Le grand débat, suite, et pas encore fin. Alors que les débats citoyens touchent à leur fin le 15 mars, des conférences nationales thématiques sont organisées cette semaine dans les ministères, avec au menu les quatre grands thèmes voulus par le gouvernement. De quoi nourrir les conférences territoriales qui se tiendront ensuite dans les 13 grandes régions avec des citoyens tirés au sort.

Au ministère de la Justice, pour plancher ce lundi sur le thème de « démocratie et citoyenneté », le gouvernement a vu large : des syndicats réformistes sont présents (CFTD, CFTC, Unsa), des associations d’élus (AMF, Association des maires ruraux de France, Régions de France), environnementales (France nature environnement, la Ligue pour la protection des oiseaux) ou solidaires (ATD quart monde, Secours catholique) ou encore la FNSEA et la Fédération des chasseurs.

Cette conférence nationale est l’occasion de « faire monter à bord les corps intermédiaires.
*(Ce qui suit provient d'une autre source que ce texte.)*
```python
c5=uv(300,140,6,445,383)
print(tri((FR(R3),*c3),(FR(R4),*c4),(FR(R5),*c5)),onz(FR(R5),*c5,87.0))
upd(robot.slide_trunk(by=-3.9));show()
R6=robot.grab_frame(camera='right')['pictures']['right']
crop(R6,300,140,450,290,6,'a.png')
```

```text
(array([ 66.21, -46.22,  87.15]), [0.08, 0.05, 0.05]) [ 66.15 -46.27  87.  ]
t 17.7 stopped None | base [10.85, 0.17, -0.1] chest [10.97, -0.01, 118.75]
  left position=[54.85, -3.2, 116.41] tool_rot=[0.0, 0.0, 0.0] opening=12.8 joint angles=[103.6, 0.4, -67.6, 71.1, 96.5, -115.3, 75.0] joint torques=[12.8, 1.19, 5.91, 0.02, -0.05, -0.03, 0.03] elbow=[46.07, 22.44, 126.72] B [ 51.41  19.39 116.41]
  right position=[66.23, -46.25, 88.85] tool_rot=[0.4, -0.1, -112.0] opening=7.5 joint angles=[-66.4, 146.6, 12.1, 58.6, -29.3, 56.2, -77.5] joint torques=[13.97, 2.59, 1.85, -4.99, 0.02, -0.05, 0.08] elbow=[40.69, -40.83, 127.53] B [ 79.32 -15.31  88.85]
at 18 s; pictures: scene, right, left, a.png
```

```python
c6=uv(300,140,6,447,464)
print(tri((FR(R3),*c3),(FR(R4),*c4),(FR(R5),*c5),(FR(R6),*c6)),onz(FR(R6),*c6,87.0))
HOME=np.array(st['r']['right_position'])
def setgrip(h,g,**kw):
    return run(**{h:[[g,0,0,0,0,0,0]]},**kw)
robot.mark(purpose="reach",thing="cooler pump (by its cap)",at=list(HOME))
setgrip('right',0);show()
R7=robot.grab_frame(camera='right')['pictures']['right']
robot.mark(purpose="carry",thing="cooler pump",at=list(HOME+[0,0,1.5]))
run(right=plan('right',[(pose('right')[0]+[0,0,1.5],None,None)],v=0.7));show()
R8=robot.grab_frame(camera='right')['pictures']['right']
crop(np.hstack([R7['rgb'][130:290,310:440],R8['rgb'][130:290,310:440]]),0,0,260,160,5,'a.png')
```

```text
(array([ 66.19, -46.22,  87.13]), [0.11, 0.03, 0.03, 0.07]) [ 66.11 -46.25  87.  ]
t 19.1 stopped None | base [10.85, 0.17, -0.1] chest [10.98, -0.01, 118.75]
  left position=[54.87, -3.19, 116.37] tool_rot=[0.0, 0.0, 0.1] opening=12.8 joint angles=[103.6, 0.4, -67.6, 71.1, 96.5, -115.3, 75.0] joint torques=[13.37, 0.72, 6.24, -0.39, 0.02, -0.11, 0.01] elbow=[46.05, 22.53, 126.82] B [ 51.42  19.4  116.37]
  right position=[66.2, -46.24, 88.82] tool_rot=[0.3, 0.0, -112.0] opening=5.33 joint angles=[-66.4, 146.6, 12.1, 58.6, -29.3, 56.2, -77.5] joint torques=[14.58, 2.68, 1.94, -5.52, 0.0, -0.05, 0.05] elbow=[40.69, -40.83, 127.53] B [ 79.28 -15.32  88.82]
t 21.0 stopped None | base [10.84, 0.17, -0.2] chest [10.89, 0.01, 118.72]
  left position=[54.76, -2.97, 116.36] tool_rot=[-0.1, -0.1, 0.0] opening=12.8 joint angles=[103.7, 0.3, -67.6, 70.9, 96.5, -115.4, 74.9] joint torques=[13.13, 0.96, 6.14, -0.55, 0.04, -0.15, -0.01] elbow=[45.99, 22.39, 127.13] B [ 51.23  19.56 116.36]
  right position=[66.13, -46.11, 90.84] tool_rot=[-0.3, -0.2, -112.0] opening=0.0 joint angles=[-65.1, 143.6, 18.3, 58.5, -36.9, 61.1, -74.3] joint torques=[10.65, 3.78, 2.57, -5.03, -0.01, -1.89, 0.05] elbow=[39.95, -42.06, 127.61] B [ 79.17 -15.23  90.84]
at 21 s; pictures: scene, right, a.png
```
C’est ce qui se passe. Les réunions se passent bien. C’est ouvert, constructif, parfois animé. C’est un moment délibératif » salue au micro de Public Sénat Jean-Paul Bailly, ancien PDG de La Poste et membre du collège des garants du grand débat. Regardez :

Un oubli qui fait mauvais genre

Mais autour de la table, il manque quelques ronds de serviettes. Pour débattre de la démocratie et de la citoyenneté, le gouvernement a pensé à tout le monde sauf… aux associations qui travaillent directement sur le sujet. Un oubli qui fait mauvais genre. Contactés par publicsenat.fr, la Ligue des droits de l’Homme (LDH), Transparency International France, Anticor ou encore Regards citoyens affirment ne pas avoir été invités. Du côté de l’organisation du grand débat, on assure pourtant que « tout le monde a été invité. Personne n’a été mis de côté ».
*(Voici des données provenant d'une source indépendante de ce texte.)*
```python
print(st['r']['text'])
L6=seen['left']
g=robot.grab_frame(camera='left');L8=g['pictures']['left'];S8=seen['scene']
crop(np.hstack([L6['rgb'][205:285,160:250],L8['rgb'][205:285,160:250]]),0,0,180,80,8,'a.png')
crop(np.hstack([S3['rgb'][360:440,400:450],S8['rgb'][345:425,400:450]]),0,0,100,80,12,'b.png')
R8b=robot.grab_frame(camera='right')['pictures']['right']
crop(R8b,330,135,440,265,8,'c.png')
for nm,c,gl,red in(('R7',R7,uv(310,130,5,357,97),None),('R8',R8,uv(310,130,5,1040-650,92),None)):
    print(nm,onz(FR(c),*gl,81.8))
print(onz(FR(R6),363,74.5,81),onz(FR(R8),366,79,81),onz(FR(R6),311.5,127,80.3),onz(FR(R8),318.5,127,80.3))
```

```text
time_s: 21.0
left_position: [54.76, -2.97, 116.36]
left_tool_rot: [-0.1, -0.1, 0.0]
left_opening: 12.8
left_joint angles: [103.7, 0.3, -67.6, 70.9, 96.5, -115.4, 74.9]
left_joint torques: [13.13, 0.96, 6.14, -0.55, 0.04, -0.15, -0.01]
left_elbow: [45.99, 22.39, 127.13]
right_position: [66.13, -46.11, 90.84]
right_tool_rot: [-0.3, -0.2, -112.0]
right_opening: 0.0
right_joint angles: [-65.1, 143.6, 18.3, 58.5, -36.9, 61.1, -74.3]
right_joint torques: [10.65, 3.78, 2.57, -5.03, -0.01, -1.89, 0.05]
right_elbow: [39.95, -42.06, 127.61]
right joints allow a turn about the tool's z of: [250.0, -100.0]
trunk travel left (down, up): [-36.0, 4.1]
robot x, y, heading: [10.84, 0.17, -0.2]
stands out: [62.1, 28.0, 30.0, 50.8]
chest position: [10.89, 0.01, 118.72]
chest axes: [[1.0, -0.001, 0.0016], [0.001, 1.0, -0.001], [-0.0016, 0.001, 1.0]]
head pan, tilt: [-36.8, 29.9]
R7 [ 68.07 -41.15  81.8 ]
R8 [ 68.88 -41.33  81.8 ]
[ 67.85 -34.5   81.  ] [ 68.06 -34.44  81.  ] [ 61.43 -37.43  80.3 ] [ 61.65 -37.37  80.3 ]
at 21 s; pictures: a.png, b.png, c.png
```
Ce n’est pas ce que disent les quatre associations qu’on s’attendait à voir, vu le thème du jour. « On n’a pas été convié. On dirait que les associations spécialisées ne l’ont pas été » nous affirme Benjamin Ooghe-Tabanou, l’un des administrateurs de Regards citoyens. Transparency International, qui travaille sur la démocratie, la transparence et la corruption, « n’a pas eu connaissance » de l’événement et « n’a pas du tout été invité » non plus.

Même sort pour la LDH. « Nous n’avons pas été invités. Je pense que c’était tout à fait volontaire de la part de la garde des Sceaux » affirme Michel Tubiana, vice-président de la LDH. Après la publication de notre article, le porte-parole du ministère de la Justice, Youssef Badr, a tenu à préciser que le ministère n’y était pour rien. « Nous n’avons, en aucune manière, participé à l’élaboration de la liste. C’est l’organisation du grand débat qui s’en charge. On ne fournit que les locaux » explique le porte-parole de la chancellerie.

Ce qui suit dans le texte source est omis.